BOTTOM LINE: In time, the high interest rate sensitivity of the economy and the attractiveness of yield-producing assets will limit how high interest rates can go. Exaggerated economic conditions, rather than a deterioration in credit fundamentals, could lead to opportunities in the corporate and high-yield sectors.

5. Commodities │ You Say You Want An Energy Revolution, Well You Know

INSIGHT: The geopolitical tensions, the start of the Federal Reserves’ tightening cycle, and fears of an inflation-induced recession have caused a volatile start to the year.

BOTTOM LINE: Since a recession is not our base case, a robust macroeconomic backdrop, resilient earnings, attractive valuations, and positive shareholder activity should lead to upside potential for the S&P 500. We remain biased toward the cyclical sectors, but attractive valuations have led to our recent upgrade of Health Care.

6. International │ International Equities Need Some Help!

INSIGHT: The Russia-Ukraine crisis has disproportionately impacted Europe’s economy, as it is particularly dependent on Russia for energy imports.

BOTTOM LINE: The crisis has stunted tourism, pushed gas prices to nearly double US levels, put key imports in the crosshairs, and caused the worst European refugee crisis since World War II in a region still grappling with the pandemic.
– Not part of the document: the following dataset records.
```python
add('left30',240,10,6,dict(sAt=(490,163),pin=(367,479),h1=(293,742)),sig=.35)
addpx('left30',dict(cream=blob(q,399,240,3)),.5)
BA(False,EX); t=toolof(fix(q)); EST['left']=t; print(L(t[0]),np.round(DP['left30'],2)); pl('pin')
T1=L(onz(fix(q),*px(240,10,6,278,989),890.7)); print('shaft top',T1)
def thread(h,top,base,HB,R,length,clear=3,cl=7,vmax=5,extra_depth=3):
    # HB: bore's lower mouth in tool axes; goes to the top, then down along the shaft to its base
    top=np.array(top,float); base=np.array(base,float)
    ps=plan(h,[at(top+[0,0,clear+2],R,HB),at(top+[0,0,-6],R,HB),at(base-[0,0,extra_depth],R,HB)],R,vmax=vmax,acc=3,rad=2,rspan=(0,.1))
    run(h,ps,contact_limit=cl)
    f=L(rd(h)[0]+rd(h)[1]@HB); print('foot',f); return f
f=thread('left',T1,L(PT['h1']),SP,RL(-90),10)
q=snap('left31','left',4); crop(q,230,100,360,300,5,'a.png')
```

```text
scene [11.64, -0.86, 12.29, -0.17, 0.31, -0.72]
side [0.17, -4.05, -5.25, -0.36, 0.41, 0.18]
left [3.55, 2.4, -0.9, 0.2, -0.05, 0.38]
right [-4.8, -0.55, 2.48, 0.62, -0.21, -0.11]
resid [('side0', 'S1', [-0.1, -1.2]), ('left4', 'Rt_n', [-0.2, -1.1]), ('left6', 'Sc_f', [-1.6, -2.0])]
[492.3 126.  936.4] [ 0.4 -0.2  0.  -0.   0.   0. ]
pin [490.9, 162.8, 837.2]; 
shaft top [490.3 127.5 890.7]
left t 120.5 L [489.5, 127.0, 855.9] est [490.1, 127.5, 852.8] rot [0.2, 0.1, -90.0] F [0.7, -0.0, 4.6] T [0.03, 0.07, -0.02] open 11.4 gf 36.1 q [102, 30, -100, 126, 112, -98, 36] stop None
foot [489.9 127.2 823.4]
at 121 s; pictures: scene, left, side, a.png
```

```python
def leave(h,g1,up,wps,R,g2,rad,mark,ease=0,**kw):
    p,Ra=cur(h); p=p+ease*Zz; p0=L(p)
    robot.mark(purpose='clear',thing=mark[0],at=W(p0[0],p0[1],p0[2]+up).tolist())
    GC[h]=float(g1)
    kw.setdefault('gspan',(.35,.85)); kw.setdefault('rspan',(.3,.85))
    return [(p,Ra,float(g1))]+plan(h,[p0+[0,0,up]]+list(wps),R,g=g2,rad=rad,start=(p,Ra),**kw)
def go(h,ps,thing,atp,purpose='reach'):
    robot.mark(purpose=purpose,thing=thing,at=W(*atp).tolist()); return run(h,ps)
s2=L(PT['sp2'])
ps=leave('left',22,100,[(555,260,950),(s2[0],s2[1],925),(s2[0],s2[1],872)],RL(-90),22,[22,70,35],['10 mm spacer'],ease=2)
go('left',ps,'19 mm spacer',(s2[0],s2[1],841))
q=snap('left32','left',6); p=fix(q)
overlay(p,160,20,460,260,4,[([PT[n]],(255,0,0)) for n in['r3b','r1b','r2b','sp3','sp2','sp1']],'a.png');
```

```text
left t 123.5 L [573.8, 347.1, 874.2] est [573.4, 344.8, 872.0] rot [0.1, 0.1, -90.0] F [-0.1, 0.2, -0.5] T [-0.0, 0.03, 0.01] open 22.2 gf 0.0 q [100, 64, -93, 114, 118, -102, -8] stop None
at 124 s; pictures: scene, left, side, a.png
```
As a result, we continue to favor US equities over the other developed international markets.

7. Equities │ US Equities Still Have The Ticket To Ride Higher

INSIGHT: The US is now much more energy-independent than it was during prior oil crises (e.g.,1970s). Even if the conflict persists in the upcoming months, there are alternative measures to ease the recent volatility in energy prices.

BOTTOM LINE: The release of strategic reserves and increased production by OPEC and the US should help prices moderate by the end of the year. Higher energy prices should also accelerate the global development and adoption of alternative energy sources such as solar and wind.

8. Asset Allocation │ Get By With A Little Help From Your Advisor

INSIGHT: The combination of geopolitical tensions and the start of the Fed’s tightening cycle has led to a volatile start to the year, and caused the S&P 500’s first 10 % pullback since the pandemic began.

BOTTOM LINE: We remain hopeful for a peaceful resolution in Ukraine, which would validate the historical precedent of geopolitical conflicts being short -lived events so long as they do not coincide with a recession. In the meantime, investors should avoid emotionally -driven decisions, as they are typically detrimental to portfolio performance.